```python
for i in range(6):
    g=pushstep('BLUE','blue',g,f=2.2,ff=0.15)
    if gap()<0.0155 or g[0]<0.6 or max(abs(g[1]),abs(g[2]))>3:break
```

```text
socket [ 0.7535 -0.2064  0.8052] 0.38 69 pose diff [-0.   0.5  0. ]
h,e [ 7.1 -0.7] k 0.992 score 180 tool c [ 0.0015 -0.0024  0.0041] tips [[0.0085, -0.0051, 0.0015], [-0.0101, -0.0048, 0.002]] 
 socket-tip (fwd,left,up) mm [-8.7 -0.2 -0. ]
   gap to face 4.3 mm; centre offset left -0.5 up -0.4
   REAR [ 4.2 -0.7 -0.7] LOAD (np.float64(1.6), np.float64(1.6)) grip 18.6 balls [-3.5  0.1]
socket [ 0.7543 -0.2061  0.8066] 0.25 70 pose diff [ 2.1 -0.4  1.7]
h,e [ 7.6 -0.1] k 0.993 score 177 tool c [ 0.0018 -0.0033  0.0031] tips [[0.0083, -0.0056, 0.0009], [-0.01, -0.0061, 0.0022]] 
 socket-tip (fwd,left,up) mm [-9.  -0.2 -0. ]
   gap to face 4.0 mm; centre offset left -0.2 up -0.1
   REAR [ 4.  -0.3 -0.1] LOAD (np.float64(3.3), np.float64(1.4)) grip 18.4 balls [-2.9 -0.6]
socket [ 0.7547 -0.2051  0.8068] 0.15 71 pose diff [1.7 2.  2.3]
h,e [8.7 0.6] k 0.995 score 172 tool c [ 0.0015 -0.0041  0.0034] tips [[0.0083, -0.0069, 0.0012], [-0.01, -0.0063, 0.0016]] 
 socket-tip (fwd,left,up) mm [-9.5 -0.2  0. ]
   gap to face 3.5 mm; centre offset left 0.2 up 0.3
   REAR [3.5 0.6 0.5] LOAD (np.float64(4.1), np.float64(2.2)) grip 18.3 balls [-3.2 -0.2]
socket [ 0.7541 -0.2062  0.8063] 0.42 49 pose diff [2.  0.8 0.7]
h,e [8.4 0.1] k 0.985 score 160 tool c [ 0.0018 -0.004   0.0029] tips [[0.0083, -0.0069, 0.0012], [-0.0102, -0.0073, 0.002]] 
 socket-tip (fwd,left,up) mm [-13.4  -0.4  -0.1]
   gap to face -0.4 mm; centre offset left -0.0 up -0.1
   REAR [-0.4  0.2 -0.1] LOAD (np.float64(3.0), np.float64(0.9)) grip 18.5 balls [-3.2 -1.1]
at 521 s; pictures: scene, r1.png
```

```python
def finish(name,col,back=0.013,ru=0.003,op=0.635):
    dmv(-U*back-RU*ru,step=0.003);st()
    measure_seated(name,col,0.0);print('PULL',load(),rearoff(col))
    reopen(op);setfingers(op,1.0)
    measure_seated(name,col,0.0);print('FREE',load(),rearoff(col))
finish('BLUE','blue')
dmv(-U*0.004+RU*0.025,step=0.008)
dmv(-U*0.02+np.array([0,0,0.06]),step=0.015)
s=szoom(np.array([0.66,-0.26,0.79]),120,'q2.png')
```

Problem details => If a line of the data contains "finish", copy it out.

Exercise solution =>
def finish(name,col,back=0.013,ru=0.003,op=0.635):
finish('BLUE','blue')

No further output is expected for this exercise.